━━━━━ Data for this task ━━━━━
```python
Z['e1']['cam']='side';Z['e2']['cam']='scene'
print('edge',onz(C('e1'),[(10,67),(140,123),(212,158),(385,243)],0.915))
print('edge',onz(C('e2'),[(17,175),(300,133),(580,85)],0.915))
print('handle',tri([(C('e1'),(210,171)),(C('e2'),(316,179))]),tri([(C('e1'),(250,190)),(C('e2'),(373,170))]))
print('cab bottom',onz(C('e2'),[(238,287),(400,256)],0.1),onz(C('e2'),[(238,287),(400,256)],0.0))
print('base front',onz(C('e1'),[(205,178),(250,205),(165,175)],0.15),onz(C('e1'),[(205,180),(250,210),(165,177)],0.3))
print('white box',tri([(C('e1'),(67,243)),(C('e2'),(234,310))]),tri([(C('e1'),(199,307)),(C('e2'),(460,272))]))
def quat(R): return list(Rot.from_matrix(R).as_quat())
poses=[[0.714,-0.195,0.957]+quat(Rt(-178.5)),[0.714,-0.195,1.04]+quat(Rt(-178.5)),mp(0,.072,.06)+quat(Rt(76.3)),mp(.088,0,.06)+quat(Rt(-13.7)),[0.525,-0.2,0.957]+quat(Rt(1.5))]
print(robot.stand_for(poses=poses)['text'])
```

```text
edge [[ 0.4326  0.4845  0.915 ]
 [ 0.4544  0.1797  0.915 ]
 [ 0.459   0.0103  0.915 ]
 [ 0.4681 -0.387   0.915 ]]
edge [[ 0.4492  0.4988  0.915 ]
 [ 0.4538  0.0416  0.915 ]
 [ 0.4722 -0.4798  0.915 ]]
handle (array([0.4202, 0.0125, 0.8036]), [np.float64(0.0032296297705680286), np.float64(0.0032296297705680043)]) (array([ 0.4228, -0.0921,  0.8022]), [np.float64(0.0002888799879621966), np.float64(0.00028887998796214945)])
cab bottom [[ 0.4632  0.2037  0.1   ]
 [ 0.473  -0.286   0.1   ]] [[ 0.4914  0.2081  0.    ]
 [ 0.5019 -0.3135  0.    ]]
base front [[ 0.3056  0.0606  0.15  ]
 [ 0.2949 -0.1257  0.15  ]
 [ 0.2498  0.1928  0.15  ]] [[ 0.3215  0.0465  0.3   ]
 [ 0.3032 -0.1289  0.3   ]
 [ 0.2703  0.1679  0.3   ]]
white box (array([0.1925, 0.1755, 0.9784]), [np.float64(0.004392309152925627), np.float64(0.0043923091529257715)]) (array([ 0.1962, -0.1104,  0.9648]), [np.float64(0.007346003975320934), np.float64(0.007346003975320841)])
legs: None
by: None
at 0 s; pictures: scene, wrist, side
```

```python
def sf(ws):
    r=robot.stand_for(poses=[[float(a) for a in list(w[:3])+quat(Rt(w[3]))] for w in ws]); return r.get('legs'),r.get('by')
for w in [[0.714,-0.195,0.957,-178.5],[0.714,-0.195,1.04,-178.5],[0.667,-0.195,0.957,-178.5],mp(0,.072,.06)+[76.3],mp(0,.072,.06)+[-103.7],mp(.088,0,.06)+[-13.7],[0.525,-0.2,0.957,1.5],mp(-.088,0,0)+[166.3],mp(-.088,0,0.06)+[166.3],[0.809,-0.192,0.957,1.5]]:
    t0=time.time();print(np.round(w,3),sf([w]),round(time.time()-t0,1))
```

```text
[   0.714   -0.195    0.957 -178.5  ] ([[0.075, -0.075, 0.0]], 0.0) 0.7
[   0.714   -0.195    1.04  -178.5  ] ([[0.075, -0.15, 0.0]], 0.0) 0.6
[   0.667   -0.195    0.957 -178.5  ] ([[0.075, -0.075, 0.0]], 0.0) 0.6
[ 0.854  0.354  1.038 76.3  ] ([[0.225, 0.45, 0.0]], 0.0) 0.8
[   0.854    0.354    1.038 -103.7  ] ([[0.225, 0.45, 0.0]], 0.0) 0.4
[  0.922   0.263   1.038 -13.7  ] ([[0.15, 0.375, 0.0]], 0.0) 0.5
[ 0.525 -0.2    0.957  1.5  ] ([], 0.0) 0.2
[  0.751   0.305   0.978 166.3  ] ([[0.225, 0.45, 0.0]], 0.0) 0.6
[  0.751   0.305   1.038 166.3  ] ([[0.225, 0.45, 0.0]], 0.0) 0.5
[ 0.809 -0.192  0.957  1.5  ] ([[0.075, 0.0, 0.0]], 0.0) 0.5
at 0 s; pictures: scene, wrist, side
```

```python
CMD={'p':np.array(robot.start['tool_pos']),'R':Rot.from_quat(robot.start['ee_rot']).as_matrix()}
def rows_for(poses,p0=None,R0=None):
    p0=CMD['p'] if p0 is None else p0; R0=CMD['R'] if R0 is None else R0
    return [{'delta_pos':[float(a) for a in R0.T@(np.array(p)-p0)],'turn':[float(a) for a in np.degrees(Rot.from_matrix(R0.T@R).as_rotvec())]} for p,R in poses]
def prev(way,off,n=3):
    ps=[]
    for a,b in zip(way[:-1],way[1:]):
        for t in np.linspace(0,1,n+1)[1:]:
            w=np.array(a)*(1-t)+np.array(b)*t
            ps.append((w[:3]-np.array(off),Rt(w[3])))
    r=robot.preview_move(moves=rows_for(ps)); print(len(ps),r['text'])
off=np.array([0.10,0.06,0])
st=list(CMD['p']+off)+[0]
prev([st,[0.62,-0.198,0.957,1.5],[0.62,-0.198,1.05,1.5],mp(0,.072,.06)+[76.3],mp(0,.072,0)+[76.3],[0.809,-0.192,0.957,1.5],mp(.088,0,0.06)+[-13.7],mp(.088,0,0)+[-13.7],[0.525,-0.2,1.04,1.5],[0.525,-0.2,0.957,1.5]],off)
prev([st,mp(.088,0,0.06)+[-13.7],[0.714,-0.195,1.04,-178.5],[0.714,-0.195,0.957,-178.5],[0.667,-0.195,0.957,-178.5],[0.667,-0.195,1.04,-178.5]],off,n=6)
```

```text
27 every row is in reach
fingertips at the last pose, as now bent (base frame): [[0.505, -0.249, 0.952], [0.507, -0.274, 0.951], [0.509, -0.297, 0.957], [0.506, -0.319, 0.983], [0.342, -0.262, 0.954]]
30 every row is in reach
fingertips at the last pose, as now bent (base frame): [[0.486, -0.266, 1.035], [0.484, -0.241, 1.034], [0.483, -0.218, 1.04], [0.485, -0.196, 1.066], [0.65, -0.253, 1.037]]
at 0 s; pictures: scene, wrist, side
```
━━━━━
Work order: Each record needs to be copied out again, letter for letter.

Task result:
```python
Z['e1']['cam']='side';Z['e2']['cam']='scene'
print('edge',onz(C('e1'),[(10,67),(140,123),(212,158),(385,243)],0.915))
print('edge',onz(C('e2'),[(17,175),(300,133),(580,85)],0.915))
print('handle',tri([(C('e1'),(210,171)),(C('e2'),(316,179))]),tri([(C('e1'),(250,190)),(C('e2'),(373,170))]))
print('cab bottom',onz(C('e2'),[(238,287),(400,256)],0.1),onz(C('e2'),[(238,287),(400,256)],0.0))
print('base front',onz(C('e1'),[(205,178),(250,205),(165,175)],0.15),onz(C('e1'),[(205,180),(250,210),(165,177)],0.3))
print('white box',tri([(C('e1'),(67,243)),(C('e2'),(234,310))]),tri([(C('e1'),(199,307)),(C('e2'),(460,272))]))
def quat(R): return list(Rot.from_matrix(R).as_quat())
poses=[[0.714,-0.195,0.957]+quat(Rt(-178.5)),[0.714,-0.195,1.04]+quat(Rt(-178.5)),mp(0,.072,.06)+quat(Rt(76.3)),mp(.088,0,.06)+quat(Rt(-13.7)),[0.525,-0.2,0.957]+quat(Rt(1.5))]
print(robot.stand_for(poses=poses)['text'])
```

```text
edge [[ 0.4326  0.4845  0.915 ]
 [ 0.4544  0.1797  0.915 ]
 [ 0.459   0.0103  0.915 ]
 [ 0.4681 -0.387   0.915 ]]
edge [[ 0.4492  0.4988  0.915 ]
 [ 0.4538  0.0416  0.915 ]
 [ 0.4722 -0.4798  0.915 ]]
handle (array([0.4202, 0.0125, 0.8036]), [np.float64(0.0032296297705680286), np.float64(0.0032296297705680043)]) (array([ 0.4228, -0.0921,  0.8022]), [np.float64(0.0002888799879621966), np.float64(0.00028887998796214945)])
cab bottom [[ 0.4632  0.2037  0.1   ]
 [ 0.473  -0.286   0.1   ]] [[ 0.4914  0.2081  0.    ]
 [ 0.5019 -0.3135  0.    ]]
base front [[ 0.3056  0.0606  0.15  ]
 [ 0.2949 -0.1257  0.15  ]
 [ 0.2498  0.1928  0.15  ]] [[ 0.3215  0.0465  0.3   ]
 [ 0.3032 -0.1289  0.3   ]
 [ 0.2703  0.1679  0.3   ]]
white box (array([0.1925, 0.1755, 0.9784]), [np.float64(0.004392309152925627), np.float64(0.0043923091529257715)]) (array([ 0.1962, -0.1104,  0.9648]), [np.float64(0.007346003975320934), np.float64(0.007346003975320841)])
legs: None
by: None
at 0 s; pictures: scene, wrist, side
```

```python
def sf(ws):
    r=robot.stand_for(poses=[[float(a) for a in list(w[:3])+quat(Rt(w[3]))] for w in ws]); return r.get('legs'),r.get('by')
for w in [[0.714,-0.195,0.957,-178.5],[0.714,-0.195,1.04,-178.5],[0.667,-0.195,0.957,-178.5],mp(0,.072,.06)+[76.3],mp(0,.072,.06)+[-103.7],mp(.088,0,.06)+[-13.7],[0.525,-0.2,0.957,1.5],mp(-.088,0,0)+[166.3],mp(-.088,0,0.06)+[166.3],[0.809,-0.192,0.957,1.5]]:
    t0=time.time();print(np.round(w,3),sf([w]),round(time.time()-t0,1))
```

```text
[   0.714   -0.195    0.957 -178.5  ] ([[0.075, -0.075, 0.0]], 0.0) 0.7
[   0.714   -0.195    1.04  -178.5  ] ([[0.075, -0.15, 0.0]], 0.0) 0.6
[   0.667   -0.195    0.957 -178.5  ] ([[0.075, -0.075, 0.0]], 0.0) 0.6
[ 0.854  0.354  1.038 76.3  ] ([[0.225, 0.45, 0.0]], 0.0) 0.8
[   0.854    0.354    1.038 -103.7  ] ([[0.225, 0.45, 0.0]], 0.0) 0.4
[  0.922   0.263   1.038 -13.7  ] ([[0.15, 0.375, 0.0]], 0.0) 0.5
[ 0.525 -0.2    0.957  1.5  ] ([], 0.0) 0.2
[  0.751   0.305   0.978 166.3  ] ([[0.225, 0.45, 0.0]], 0.0) 0.6
[  0.751   0.305   1.038 166.3  ] ([[0.225, 0.45, 0.0]], 0.0) 0.5
[ 0.809 -0.192  0.957  1.5  ] ([[0.075, 0.0, 0.0]], 0.0) 0.5
at 0 s; pictures: scene, wrist, side
```

```python
CMD={'p':np.array(robot.start['tool_pos']),'R':Rot.from_quat(robot.start['ee_rot']).as_matrix()}
def rows_for(poses,p0=None,R0=None):
    p0=CMD['p'] if p0 is None else p0; R0=CMD['R'] if R0 is None else R0
    return [{'delta_pos':[float(a) for a in R0.T@(np.array(p)-p0)],'turn':[float(a) for a in np.degrees(Rot.from_matrix(R0.T@R).as_rotvec())]} for p,R in poses]
def prev(way,off,n=3):
    ps=[]
    for a,b in zip(way[:-1],way[1:]):
        for t in np.linspace(0,1,n+1)[1:]:
            w=np.array(a)*(1-t)+np.array(b)*t
            ps.append((w[:3]-np.array(off),Rt(w[3])))
    r=robot.preview_move(moves=rows_for(ps)); print(len(ps),r['text'])
off=np.array([0.10,0.06,0])
st=list(CMD['p']+off)+[0]
prev([st,[0.62,-0.198,0.957,1.5],[0.62,-0.198,1.05,1.5],mp(0,.072,.06)+[76.3],mp(0,.072,0)+[76.3],[0.809,-0.192,0.957,1.5],mp(.088,0,0.06)+[-13.7],mp(.088,0,0)+[-13.7],[0.525,-0.2,1.04,1.5],[0.525,-0.2,0.957,1.5]],off)
prev([st,mp(.088,0,0.06)+[-13.7],[0.714,-0.195,1.04,-178.5],[0.714,-0.195,0.957,-178.5],[0.667,-0.195,0.957,-178.5],[0.667,-0.195,1.04,-178.5]],off,n=6)
```

```text
27 every row is in reach
fingertips at the last pose, as now bent (base frame): [[0.505, -0.249, 0.952], [0.507, -0.274, 0.951], [0.509, -0.297, 0.957], [0.506, -0.319, 0.983], [0.342, -0.262, 0.954]]
30 every row is in reach
fingertips at the last pose, as now bent (base frame): [[0.486, -0.266, 1.035], [0.484, -0.241, 1.034], [0.483, -0.218, 1.04], [0.485, -0.196, 1.066], [0.65, -0.253, 1.037]]
at 0 s; pictures: scene, wrist, side
```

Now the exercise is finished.